7

A bunch of files behave odd in Finder.

  • I cannot not tag, rename, or open them.
  • Opening their info dialog shows everything greyed out, no interactions possible.

How did I get into the problem

  • I did some heavy multi-stage processing of hundreds of PNG files.
  • In between I duplicated a whole folder (and the files in it) to then process the files through the next stage. And tagged the files with the processing they received.
  • As such I kept all intermediary stages in folders.
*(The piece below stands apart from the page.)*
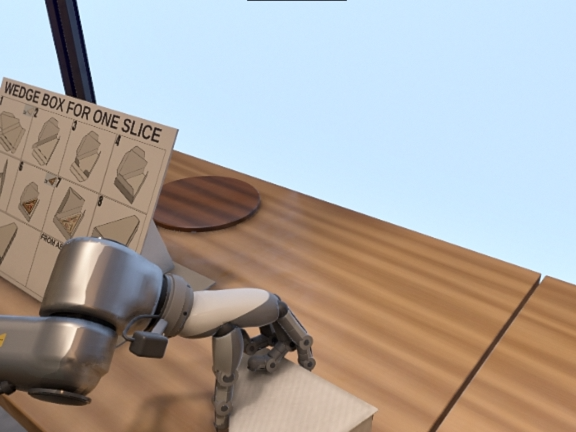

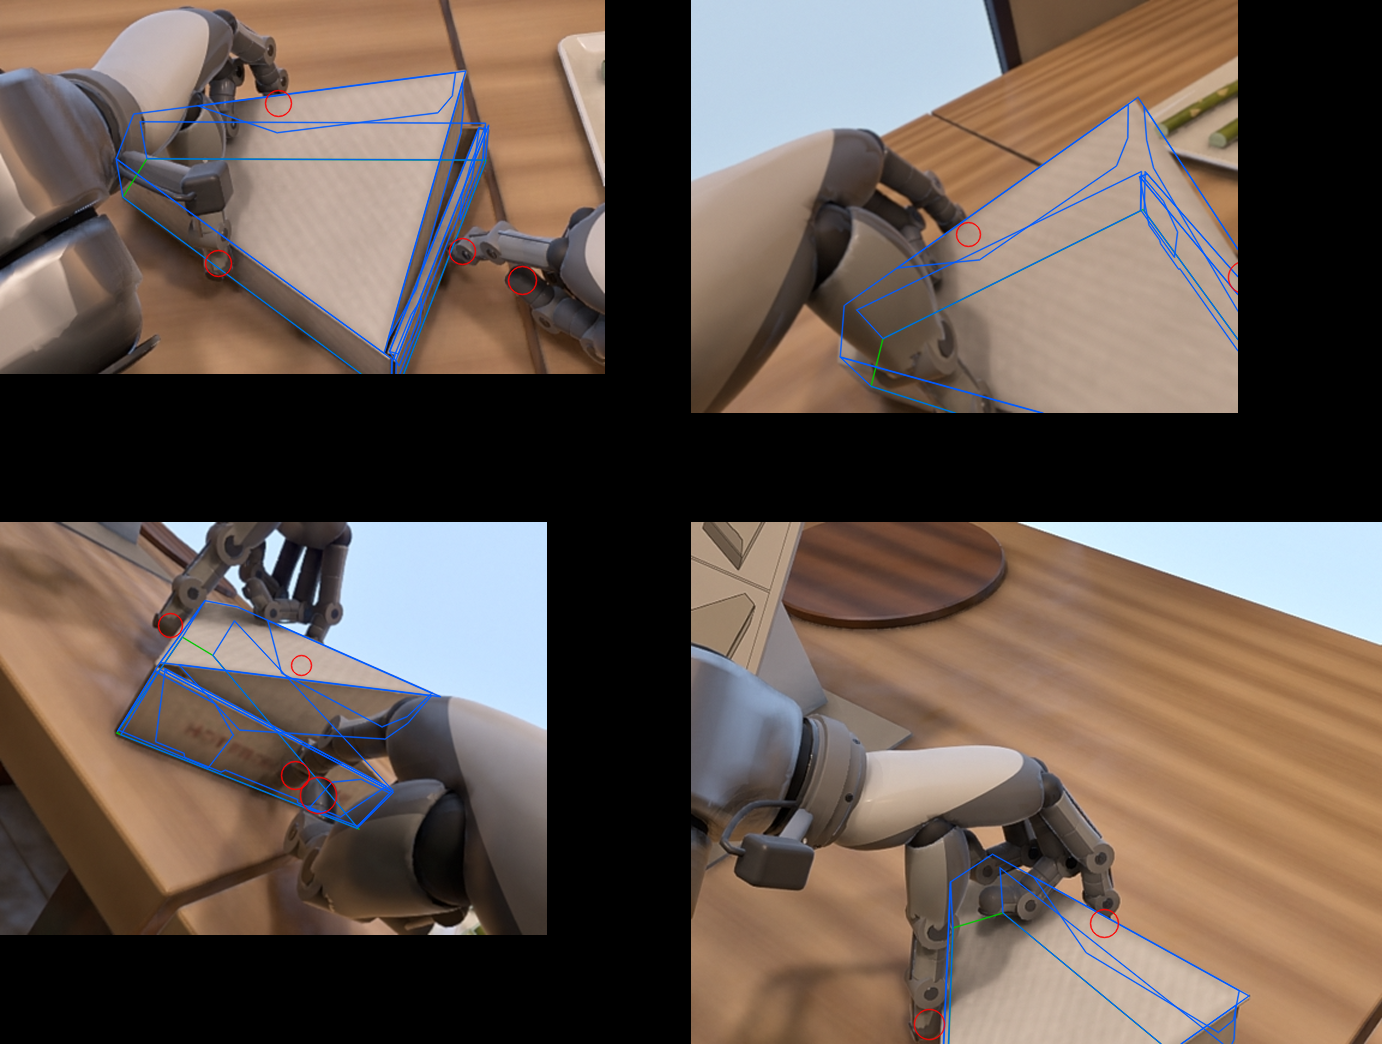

And each file grew by a tag per each processing stage to document what was done on it specifically (they got different treatment).
  • Should I mess up along the way, I could always go back phase by phase due to my incremental folder backups.
  • Thank to APFS being a copy-on-write system that folder duplication worked ultra fast.
  • But along the duplications and tagging something must have went wrong. In the final folder some of the files showed the odd behavior described above.

Investigation

  • Checked unix file permissions, owner, etc.
  • Compared every attribute by mdls between one of the broken files vs. one of the working files.
  • Also compared if some of the exotic Mac filesystem flags may have been set differently with GetFileInfo -a plus the respective attribute letter, such as locked or inited. No luck either. Found no anomalies whatsoever.
  • Relaunching Finder or restarting the Mac didn't help either.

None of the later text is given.